7. Open Problems and Future Directions

Despite rapid progress, key challenges persist:

  • Generalization: Small or numerous objects may still be missed in context construction; scaling to urban-scale 3D environments remains non-trivial (Liu et al., 26 May 2025).
  • Expressivity of Spatial Constraints: Current spatial formalizations are limited to unary, binary, and some ternary relations; dynamic affordances and learning richer constraints is an open area (Liu et al., 26 May 2025).
  • Integration with Real-Time Agents: Tightening loops between spatial reasoning and embodied agents (e.g., robotics simulators) is a major future direction, as is scaling to dynamic scenes and motion-based queries (Liu et al., 26 May 2025, Hu et al., 26 Nov 2025).
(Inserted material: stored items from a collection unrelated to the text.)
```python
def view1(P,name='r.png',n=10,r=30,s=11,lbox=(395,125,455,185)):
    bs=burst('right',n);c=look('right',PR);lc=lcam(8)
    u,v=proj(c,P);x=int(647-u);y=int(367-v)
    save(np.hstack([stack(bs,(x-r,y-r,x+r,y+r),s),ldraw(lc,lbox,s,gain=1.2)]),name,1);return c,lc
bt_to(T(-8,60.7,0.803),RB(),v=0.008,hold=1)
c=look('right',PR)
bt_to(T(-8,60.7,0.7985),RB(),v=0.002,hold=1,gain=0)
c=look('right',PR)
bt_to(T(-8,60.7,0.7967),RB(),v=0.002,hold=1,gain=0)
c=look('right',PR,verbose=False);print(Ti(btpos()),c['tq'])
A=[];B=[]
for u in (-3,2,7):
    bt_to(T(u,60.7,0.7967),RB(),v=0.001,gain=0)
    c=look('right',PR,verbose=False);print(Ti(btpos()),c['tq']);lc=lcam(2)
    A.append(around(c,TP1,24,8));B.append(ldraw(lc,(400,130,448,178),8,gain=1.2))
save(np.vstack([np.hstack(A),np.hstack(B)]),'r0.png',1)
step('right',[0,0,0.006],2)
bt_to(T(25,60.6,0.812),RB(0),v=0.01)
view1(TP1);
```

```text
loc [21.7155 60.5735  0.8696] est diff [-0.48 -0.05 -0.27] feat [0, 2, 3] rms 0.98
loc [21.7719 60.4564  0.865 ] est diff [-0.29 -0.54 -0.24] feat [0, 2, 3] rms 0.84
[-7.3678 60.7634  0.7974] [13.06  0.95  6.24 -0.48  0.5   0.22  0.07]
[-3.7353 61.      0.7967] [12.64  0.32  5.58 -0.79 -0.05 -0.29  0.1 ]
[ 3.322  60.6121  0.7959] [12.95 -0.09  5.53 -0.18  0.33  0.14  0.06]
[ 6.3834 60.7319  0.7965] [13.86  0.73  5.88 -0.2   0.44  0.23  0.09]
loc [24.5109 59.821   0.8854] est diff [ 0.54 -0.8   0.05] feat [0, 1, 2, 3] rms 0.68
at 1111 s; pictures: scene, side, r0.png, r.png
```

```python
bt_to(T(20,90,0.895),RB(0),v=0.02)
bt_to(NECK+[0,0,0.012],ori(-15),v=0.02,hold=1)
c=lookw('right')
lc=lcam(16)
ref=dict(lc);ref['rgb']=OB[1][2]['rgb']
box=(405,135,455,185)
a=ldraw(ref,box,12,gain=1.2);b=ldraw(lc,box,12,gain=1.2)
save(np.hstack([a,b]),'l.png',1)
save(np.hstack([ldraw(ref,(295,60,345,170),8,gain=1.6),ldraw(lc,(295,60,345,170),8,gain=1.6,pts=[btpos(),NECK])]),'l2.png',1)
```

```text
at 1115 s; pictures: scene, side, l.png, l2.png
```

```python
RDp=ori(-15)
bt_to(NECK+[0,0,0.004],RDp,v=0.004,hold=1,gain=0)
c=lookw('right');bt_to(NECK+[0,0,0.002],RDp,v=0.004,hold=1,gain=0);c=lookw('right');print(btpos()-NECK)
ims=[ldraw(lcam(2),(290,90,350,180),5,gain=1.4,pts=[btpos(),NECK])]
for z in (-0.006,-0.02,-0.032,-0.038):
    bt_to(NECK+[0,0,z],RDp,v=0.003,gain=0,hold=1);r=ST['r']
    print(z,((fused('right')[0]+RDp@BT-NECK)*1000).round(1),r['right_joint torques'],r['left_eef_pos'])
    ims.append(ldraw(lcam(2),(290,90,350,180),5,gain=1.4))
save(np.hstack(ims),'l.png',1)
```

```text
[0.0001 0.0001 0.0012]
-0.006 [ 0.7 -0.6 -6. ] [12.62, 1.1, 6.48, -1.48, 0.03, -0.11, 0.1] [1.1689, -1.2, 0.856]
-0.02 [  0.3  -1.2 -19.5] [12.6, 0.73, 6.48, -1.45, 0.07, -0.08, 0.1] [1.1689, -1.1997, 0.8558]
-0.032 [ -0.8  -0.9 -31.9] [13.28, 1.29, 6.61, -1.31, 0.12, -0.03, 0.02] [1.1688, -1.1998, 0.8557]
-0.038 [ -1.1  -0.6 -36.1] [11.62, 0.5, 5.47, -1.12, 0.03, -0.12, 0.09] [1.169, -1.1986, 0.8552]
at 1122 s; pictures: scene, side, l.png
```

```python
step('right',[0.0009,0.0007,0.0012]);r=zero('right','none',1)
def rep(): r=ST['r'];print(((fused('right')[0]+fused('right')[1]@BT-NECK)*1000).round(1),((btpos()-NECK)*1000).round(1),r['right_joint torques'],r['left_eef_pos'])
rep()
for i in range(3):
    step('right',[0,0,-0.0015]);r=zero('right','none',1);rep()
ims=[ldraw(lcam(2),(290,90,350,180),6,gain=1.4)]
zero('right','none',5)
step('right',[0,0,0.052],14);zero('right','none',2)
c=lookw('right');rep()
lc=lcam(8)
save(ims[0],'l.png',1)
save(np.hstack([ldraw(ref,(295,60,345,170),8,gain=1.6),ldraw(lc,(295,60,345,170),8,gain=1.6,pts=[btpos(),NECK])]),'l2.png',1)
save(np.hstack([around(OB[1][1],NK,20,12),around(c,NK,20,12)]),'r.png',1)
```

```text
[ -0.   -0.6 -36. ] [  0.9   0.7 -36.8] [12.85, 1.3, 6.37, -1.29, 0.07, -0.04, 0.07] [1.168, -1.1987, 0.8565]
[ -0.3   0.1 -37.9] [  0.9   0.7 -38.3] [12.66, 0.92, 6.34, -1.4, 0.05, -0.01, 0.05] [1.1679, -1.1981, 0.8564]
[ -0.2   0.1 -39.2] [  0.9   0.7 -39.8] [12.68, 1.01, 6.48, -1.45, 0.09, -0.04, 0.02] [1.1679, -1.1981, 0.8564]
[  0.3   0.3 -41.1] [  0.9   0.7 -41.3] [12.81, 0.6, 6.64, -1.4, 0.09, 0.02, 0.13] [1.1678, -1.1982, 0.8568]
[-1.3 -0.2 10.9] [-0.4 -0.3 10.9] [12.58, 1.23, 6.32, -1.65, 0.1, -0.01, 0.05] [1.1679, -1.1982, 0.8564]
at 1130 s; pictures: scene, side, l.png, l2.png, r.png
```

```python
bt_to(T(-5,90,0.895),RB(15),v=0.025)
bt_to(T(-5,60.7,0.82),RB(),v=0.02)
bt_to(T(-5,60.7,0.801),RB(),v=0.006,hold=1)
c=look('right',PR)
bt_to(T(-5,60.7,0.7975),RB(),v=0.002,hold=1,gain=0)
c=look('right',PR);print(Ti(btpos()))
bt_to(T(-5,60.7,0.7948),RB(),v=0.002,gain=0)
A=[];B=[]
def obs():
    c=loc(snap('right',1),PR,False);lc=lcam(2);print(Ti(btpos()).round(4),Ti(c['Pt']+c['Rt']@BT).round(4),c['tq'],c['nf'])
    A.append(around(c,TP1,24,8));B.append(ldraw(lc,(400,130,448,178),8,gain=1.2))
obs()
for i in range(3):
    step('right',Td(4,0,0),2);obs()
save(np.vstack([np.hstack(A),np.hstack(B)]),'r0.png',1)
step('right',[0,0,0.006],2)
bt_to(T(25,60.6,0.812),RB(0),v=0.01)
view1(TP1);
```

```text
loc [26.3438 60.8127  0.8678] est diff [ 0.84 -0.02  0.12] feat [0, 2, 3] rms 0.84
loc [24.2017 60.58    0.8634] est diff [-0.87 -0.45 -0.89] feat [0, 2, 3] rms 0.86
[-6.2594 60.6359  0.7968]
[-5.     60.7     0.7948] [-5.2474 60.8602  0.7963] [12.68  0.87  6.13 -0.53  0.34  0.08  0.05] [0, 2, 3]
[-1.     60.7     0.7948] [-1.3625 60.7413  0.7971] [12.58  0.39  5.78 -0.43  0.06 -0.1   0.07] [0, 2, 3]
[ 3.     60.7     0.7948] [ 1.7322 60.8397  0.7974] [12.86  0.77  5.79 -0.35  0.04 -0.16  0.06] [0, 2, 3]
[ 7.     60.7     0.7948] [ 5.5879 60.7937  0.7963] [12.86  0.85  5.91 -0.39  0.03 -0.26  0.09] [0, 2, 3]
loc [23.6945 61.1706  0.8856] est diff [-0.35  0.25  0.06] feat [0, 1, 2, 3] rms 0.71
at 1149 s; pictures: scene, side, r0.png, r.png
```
In summary, SpatialVLM research establishes that internet-scale spatial QA, direct metric supervision, and explicit multi-modal geometry fusion equip VLMs with robust 3D spatial intelligence, bridging the gap from surface semantic reasoning to quantitative spatial understanding and enabling a wide spectrum of embodied and generative applications (Chen et al., 2024, Liu et al., 26 May 2025, Wei et al., 30 Dec 2025, Islam et al., 3 Oct 2025, Chen et al., 22 Sep 2025, Hu et al., 26 Nov 2025, Cheng et al., 2024, Sun et al., 18 May 2025).